Use Case 2: Issue resolved → notify the customer
Goal: Close the loop when an engineer resolves an issue that started from a customer report.
Workflow Setup:
- Trigger: Updated issue (filter: status = Done)
- Branch: Was this status change from a non-Done state?
- Action: Find the originating contact (cross-reference via a custom field or issue label)
- Action: Send resolution message with the fix summary from the issue’s resolution comment
Example: An engineer flips ENG-4523 to Done and adds a resolution comment describing the fix. Within 5 minutes, the customer who originally reported the bug gets an SMS: ‘We’ve fixed the crash you reported. Details: [resolution excerpt].’
Use Case 3: Duplicate detection and cross-issue linking
Goal: Reduce duplicate work by linking related issues on creation.
Workflow Setup:
- Trigger: New issue
- Action: Find issues (search by shared reference — support ticket ID, error signature, feature request ID)
- Branch: If a matching issue exists → Link issue (‘duplicates’ or ‘relates to’)
Example: A new bug issue comes in from a customer report. The workflow searches for existing issues with the same error signature; if one exists, it links the new issue as ‘relates to’ so engineering can see the pattern rather than fixing the same bug twice.
Frequently Asked Questions
Q: What is a Cloud Site?
An Atlassian Cloud Site is a single Jira instance identified by a subdomain (e.g. istesting.atlassian.net, acme.atlassian.net). One Atlassian account can have access to many Cloud Sites. Every trigger and action in this integration exposes a Cloud Site selector — it’s required on Create issue and available as a filter on the triggers. Always set it explicitly if your account has access to more than one site.
Q: Do I need to connect Jira separately for every workflow?
No. Connect Jira once through OAuth, then select the connected account and appropriate Cloud Site when configuring Jira steps across workflows.
Q: Can one connected Atlassian account access more than one Jira Cloud Site?
Yes. When the connected Atlassian account has access to multiple Cloud Sites, use the Cloud Site selector to choose the environment for each Jira trigger or action.
Q: Is the Cloud Site required for every Jira step?
Jira triggers and actions include a Cloud Site selector. The Cloud Site is required for Create issue and acts as a filter for Jira triggers.
Q: Can different Jira steps in the same workflow use different Cloud Sites?
Each Jira trigger and action includes its own Cloud Site selector, allowing the step to target the appropriate site available through the connected Atlassian account.
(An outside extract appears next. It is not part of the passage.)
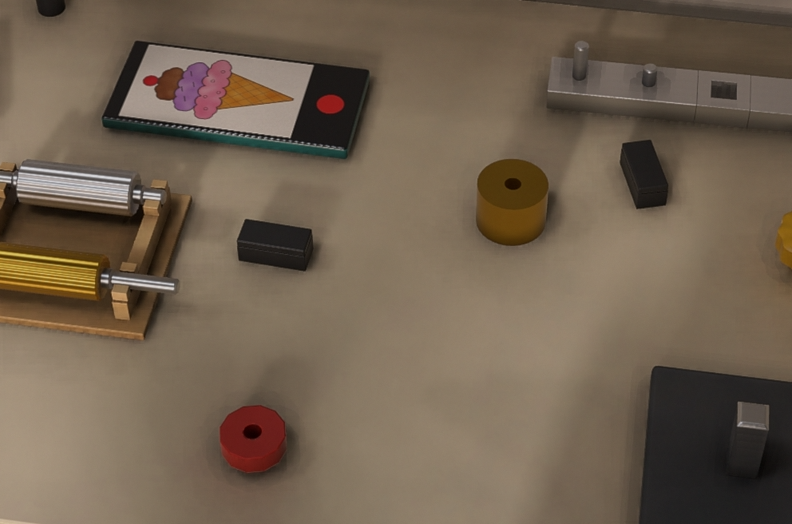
Q: How do I associate a Jira-triggered workflow with a HighLevel contact?
Store a shared identifier in the Jira issue, such as a contact ID, email address, ticket ID, or request reference. Use that value in a Find Contact step before running contact-specific actions.
Q: Does Updated issue only run when the Jira status changes?
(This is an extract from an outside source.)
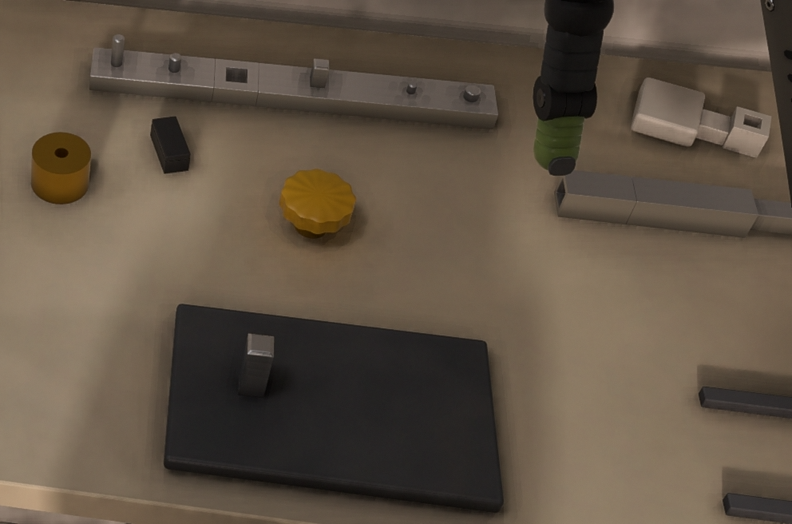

The trigger responds to an existing issue being updated. Use the available filters to narrow the workflow to the condition you need, such as Status = Done.
Q: Where can I troubleshoot a failed Jira action?
Open the workflow’s Execution Logs, locate the Jira action, and review its execution details. Confirm the connected account, Cloud Site, required fields, and Jira record references before testing again.